Article marketing is a buzz term at the moment since everybody knows that if you know how to write articles then you can make money writing content, not only for your own website, but also for those of others. Never have article ghost writers been in greater demand for articles used in website promotion.
And why is this? Because of the emphasis Google and other search engines are not only putting on articles as web page content, but also because they are looking upon article directories as excellent sources of good content, and an article on a good directory is worth its weight in gold in terms of link popularity.
To Google, link popularity is a measure of how relevant and important your web page is to the keyword it is based upon, and therefore an important aspect of the optimization of your web page for a high listing in search engine results pages for your keyword. The important term here, then, is ‘keyword’.

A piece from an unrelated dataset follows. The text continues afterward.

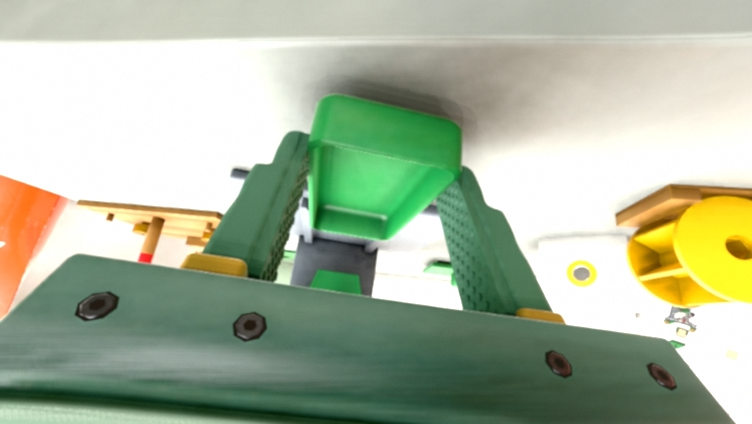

The Importance of Keyword Research in Article Marketing
Without the right keyword, your article might never be read: at least not read by those people you are targeting, and when that happens your landing page that is contained under the link in your author’s resource box will likely be irrelevant to those that click through to it. Finding the right keyword is one of the best website promotion techniques available to you.
It is important in article marketing, therefore, that having decided upon the topic of your article, you find out the best keywords to use with it. You can choose keywords in three different ways:
a) The most popular, so that you have a large number of people seeking your keyword,
b) The one with least supply, so that your competition is as low as possible, or
c) A combination of each so that you have an average demand with as low a supply as possible.
Although most keyword courses will tell you that the third option is best, it actually depends upon what you are using the keyword for. It is absolutely correct that you should choose a keyword with maximum demand and minimum supply to use on a web page, where you are competing with every other web page on the internet providing the same type of information. However, such keywords are no longer easy to find, and although they are there if your dig deeply enough, you often have a decision to make.
Long-tail Keywords
For web page purposes it is frequently more profitable to seek a large number of what are known as ‘long-tail’ keywords, consisting of several words (in internet parlance a keyphrase of 5 words is nevertheless still referred to as a ‘keyword’). You then design a web page for each so that you can get the bulk of search engine users of these less popular keywords to your web pages.
You could easily end up with more visitors to your website than if you designed one page for a more popular keyword, but with a lot of competing web pages so that you get only a very small proportion of that traffic to your site.
Article Marketing Provides two Sources of Traffic
With articles, however, you have two sources of traffic. One is from organic search engine searches, as a result of which your article could appear high in the listings. This is because the directory pages that hold your articles are themselves scanned by Google and other engines, and can themselves be listed. In such cases, you should be seeking competitive keywords, so that you have the most users but with the fewest other websites offering the same keyword.
However, the second is the article directory itself, and in spite of what you might read some trying to tell you, article directories are read by many people. Those that say nobody reads the articles on the directories are talking tosh because I can have any of my articles read by over 2000 people over the directories I submit to. 150 reads is common on Article Avenue, and I can get even more on EzineArticles. It’s probably a lot more than 2000 over the 100 or so directories, ezines and emails addresses to which my articles are submitted.
What I am coming to is that article directories have their own search boxes that people use to find articles on their niche, and that is where you need to use the most popular keywords, and not the most competitive. Supply doesn’t matter so much as demand in this case. Website promotion involves an understanding of the medium you are using.
Article Keywords are of Two Types
So, to finish up, choose a keyword for your article that has massive demand, irrespective of supply, and another that has a good balance between supply and demand – at best lots of supply and no demand (though you won’t find that it is the Nirvana).
But you get the idea: cater for both the search engine listings for your article and also the terms that the directory users will use when searching for articles. Get both right and you will maximize the traffic to your website by virtue of your article. Improve your website promotion techniques by learning how to write articles using the right keywords and you will make the most of article marketing to your benefit.